大紀元時報

北京の動物園で客同士が殴り合い、園側の虚構声明が話題に「動物もケンカを真似した」

2021年8月11日 19時50分
中国・北京野生動物園では7日に来園客同士の殴り合い事件が発生した(スクリーンショット)
中国・北京野生動物園では7日に来園客同士の殴り合い事件が発生した(スクリーンショット)

中国・北京野生動物園では7日に来園客同士による殴り合いが発生した。園側は翌日、「夜になると、動物たちは人間のマネをした。現場では一時収拾がつかなくなるほど混乱した。動物たちもケンカは良くないことだと知った」との声明を出し、物議を醸した。

現場の様子を撮影した動画によると、もみ合いは二家族の間で起こっており、片方の家族メンバーらは、相手家族のメンバーの髪の毛を引っ張ったり、殴ったり、蹴ったりなどして激しくやりあっていた。中には赤ちゃんを抱きかかえながら参戦しているおばあさんの姿もあった。

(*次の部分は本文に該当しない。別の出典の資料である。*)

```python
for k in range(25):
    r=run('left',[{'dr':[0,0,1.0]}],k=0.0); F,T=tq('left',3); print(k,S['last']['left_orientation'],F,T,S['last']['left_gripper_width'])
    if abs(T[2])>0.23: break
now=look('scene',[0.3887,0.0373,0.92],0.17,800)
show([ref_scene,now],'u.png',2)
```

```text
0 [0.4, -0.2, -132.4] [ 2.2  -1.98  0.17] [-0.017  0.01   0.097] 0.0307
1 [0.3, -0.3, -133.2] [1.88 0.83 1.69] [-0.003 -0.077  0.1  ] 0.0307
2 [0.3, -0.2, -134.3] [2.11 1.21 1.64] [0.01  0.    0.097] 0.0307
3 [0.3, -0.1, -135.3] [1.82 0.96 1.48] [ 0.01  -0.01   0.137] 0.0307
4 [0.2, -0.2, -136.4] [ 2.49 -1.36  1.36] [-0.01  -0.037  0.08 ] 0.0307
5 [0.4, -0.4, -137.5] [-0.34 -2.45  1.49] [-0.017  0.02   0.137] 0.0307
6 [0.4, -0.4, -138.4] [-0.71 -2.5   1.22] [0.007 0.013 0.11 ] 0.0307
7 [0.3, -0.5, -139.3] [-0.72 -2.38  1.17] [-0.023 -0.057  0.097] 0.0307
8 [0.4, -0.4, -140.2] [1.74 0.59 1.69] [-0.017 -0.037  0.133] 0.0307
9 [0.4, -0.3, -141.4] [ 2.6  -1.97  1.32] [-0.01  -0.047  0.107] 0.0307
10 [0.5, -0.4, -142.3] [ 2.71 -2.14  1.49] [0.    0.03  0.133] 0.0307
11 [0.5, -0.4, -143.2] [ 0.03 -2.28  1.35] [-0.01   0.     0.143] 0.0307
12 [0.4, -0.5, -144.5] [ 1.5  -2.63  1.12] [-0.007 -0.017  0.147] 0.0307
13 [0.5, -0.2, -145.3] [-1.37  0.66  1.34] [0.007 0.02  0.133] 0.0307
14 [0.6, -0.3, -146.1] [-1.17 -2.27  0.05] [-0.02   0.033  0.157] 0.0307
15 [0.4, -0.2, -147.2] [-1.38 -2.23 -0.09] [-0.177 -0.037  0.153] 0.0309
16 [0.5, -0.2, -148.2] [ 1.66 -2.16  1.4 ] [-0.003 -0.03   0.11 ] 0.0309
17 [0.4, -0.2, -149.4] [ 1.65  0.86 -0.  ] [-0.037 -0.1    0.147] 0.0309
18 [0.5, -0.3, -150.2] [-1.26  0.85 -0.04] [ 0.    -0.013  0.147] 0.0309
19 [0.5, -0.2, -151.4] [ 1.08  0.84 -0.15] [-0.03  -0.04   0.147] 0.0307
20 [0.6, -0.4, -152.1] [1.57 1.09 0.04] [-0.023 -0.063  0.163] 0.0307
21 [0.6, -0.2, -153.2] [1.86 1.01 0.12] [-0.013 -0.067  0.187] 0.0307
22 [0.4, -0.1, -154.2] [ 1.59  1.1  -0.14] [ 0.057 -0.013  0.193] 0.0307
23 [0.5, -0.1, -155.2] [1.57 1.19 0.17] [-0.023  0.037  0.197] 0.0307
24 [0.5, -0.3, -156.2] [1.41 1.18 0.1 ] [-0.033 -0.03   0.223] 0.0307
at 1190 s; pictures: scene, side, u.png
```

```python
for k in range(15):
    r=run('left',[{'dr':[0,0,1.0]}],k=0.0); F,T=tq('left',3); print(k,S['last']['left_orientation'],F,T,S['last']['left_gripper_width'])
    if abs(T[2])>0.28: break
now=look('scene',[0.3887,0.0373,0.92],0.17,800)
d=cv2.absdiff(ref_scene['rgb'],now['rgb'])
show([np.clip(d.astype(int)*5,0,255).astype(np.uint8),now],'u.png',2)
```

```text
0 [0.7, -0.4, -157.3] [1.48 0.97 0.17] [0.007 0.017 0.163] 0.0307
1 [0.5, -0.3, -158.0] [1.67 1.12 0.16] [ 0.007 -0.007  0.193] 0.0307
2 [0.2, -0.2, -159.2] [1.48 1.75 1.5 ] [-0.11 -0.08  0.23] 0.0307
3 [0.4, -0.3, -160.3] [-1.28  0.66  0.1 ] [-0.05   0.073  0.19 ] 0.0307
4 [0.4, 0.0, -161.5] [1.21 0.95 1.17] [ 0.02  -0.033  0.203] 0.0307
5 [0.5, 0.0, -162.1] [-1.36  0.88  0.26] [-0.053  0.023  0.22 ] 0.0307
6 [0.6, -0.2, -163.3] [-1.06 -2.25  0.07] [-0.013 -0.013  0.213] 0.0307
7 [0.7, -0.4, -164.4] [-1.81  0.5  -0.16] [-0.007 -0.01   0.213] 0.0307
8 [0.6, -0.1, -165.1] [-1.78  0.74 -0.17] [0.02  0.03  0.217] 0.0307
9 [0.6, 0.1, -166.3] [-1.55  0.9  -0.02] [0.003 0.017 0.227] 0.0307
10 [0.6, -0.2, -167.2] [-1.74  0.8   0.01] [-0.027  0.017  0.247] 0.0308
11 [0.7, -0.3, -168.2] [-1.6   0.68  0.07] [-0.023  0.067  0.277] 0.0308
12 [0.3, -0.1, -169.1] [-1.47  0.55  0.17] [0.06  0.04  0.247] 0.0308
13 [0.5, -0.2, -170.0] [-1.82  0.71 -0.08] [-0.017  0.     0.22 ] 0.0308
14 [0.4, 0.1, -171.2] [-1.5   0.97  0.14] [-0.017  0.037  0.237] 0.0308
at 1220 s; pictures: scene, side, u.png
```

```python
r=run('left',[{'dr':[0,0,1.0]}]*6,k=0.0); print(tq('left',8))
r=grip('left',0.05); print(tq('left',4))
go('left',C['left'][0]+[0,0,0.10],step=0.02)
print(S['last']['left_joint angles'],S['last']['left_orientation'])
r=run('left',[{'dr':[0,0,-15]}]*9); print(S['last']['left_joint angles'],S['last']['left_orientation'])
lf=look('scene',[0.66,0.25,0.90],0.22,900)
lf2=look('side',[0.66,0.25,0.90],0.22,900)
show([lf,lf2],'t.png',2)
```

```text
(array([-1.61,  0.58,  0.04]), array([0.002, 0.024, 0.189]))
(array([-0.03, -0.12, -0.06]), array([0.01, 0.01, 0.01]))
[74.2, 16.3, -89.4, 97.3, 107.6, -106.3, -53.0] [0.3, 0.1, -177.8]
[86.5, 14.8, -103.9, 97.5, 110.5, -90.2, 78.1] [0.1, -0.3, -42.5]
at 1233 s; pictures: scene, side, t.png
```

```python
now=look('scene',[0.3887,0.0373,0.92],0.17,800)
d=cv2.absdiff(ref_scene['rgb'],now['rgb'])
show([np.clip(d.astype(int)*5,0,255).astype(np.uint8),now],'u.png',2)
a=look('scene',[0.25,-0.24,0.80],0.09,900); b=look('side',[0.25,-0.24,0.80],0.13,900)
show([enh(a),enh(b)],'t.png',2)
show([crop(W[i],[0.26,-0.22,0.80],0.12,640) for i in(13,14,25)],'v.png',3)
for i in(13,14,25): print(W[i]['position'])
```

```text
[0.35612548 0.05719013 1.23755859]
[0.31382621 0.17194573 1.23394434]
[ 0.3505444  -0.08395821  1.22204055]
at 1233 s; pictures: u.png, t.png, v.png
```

翌日、北京野生動物園は中国SNS・ウェイボー(微博)の公式アカウントで声明を発表し、「入園客に良好な精神状態を保ち、安全に注意を払うよう」呼びかけた。

声明の最後に、「内部関係者によれば、殴り合い事件のあった場所の近くにいた動物たちは、人間同士の戦闘シーンを見たのは生まれて初めてだったため、深い印象を受けた。夜になると、一部の動物世帯は飼育施設内で次々と人間のマネをし出した。現場では一時収拾がつかなくなるほど混乱した。しかし飼育員による忍耐強い教育を受けた動物たちは、ケンカは良くないことだと知った。ケンカは本当に良くない」と書かれていた。

この声明はすぐさま注目を集め、物議を醸した。声明には3万5千件を超えるコメントが寄せられ、9万回近くシェアされている。

中国の公共福祉活動家である董広平氏は大紀元のインタビューの中で、「ニュース(声明)は虚構だ」と指摘した。

「中国では、他人が口にした小さな一言や、列に並ぶ時、混雑する時などのほんのちょっとしたことで大ゲンカになることは良くある」「北京の野生動物園で起きたケンカは、珍しいことでも何でもない」 と述べた。

董氏はさらに、中国人の素質の低さは中国共産党体制そのものに起因すると指摘した。

中国共産党政権下の非常に素質の低い指導者が、どうして人民に素質を高く持たせ、秩序を守らせることができるだろうか」

「これもすべて、中国共産党の独裁的な文化や、極度の利己的精神、悪いことをやりたい放題やっている役人がいることが原因だ。そこで、人民に高い素質と従順さを求めるのは、ありえないことだ」 と述べた。